## Partial orders and expectations

Arrangements, sorting, packing, partitions, critical path analysis, networks, graphs, ...
Bubbler
Posts: 28
Joined: Sat Feb 23, 2013 6:12 am

### Partial orders and expectations

There are n cards numbered 1 to n, and you have a machine that will pick orderings between k pairs of cards.
For example, if n = 5 and k = 3, you might see something like this:
1 -> 3
4 -> 1
5 -> 2
(left -> right: place "right" somewhere on the right side of "left")
In this case, you have 10 possible options to place 5 cards following the 3 given orderings.
One such option is 4 -> 1 -> 5 -> 3 -> 2.

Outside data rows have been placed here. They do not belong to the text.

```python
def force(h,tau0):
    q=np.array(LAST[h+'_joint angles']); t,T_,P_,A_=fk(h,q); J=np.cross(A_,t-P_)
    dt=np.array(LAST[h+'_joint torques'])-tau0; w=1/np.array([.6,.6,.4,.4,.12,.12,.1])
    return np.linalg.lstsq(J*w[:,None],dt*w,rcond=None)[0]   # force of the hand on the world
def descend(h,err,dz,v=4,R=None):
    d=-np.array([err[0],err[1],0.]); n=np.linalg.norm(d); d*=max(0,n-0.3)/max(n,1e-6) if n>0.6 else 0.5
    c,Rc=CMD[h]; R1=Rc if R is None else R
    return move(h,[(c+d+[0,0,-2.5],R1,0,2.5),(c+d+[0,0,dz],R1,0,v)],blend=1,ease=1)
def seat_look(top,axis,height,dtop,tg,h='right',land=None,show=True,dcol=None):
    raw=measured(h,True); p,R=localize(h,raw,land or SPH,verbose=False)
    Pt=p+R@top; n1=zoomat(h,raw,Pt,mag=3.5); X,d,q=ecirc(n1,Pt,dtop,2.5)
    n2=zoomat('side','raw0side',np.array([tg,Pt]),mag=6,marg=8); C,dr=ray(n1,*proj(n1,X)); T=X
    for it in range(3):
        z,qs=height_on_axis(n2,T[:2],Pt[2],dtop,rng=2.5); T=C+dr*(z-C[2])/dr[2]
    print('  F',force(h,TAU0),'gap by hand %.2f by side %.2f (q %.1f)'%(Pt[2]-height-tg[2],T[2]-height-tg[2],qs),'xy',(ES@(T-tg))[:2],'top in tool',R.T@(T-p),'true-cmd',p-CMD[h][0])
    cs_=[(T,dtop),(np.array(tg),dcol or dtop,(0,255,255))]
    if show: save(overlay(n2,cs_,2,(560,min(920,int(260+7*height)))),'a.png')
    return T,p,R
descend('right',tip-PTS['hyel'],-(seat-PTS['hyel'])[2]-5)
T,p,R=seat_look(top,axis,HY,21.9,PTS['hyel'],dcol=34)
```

The machine picks each number completely randomly, so you may get duplicate orderings or reversed orderings (you have no options for this case), but not both number being the same (such as 1 -> 1).

Define E(n,k) as the expected number of possible arrangements of n cards, following k random orderings produced by the machine.
For example, E(2,1) = 1, E(3,1) = 3, E(3,2) = 3/2 (this can be verified by brute force by hand).

Give the values of E(5,3) and E(10,5).

Edit: I made a mistake counting the number of ones in my hand-drawn table. Oops.
Last edited by Bubbler on Fri Jan 23, 2015 10:09 am, edited 1 time in total. mpiotte
Posts: 1914
Joined: Tue May 08, 2012 4:40 pm

### Re: Partial orders and expectations

Bubbler wrote:...
Define E(n,k) as the expected number of possible arrangements of n cards, following k random orderings produced by the machine.
For example, E(2,1) = 1, E(3,1) = 3, E(3,2) = 4/3 (this can be verified by brute force by hand).
...
Let's see if I understand correctly.

Take the case E(3, 2). Assume the first random pair is (a, b), with c = 6 - a - b, the remaining number.
The second pair can be:
(a, b): 3 arrangements c - a - b, a - c- b, a - b - c.
(b, a): 0 arrangement
(a, c): 2 arrangements a - b - c, a - c - b
(c, a): 1 arrangement c - a - b
(b, c): 1 arrangement a - b - c
(c, b): 2 arrangements c - a - b, a - c - b
So E(3,2) = (3 + 0 + 2 + 1 + 1 + 2)/6 = 3/2.

I haven't worked all the details, but I suspect E(n, k) = n!/2k. Bubbler
Posts: 28
Joined: Sat Feb 23, 2013 6:12 am

### Re: Partial orders and expectations

Yes, the correct value of E(3,2) is 3/2, not 4/3. I edited the original post. Bubbler
Posts: 28
Joined: Sat Feb 23, 2013 6:12 am

### Re: Partial orders and expectations

mpiotte wrote:... but I suspect E(n, k) = n!/2k.
While coding a brute-force counting algorithm to check some more values, I think I found a proof to this:

The expected value E(n,k) is N = (the total number of the tuple (one of n! permutations and its k matching orderings)) divided by D = (the total number of k orderings).
Each ordering can be one of n(n-1) possible orderings, and each total ordering satisfies exactly n(n-1)/2 of them.
Therefore, N = n! * (n(n-1)/2)^k and D = (n(n-1))^k, so E(n,k) = N / D = n!/(2^k).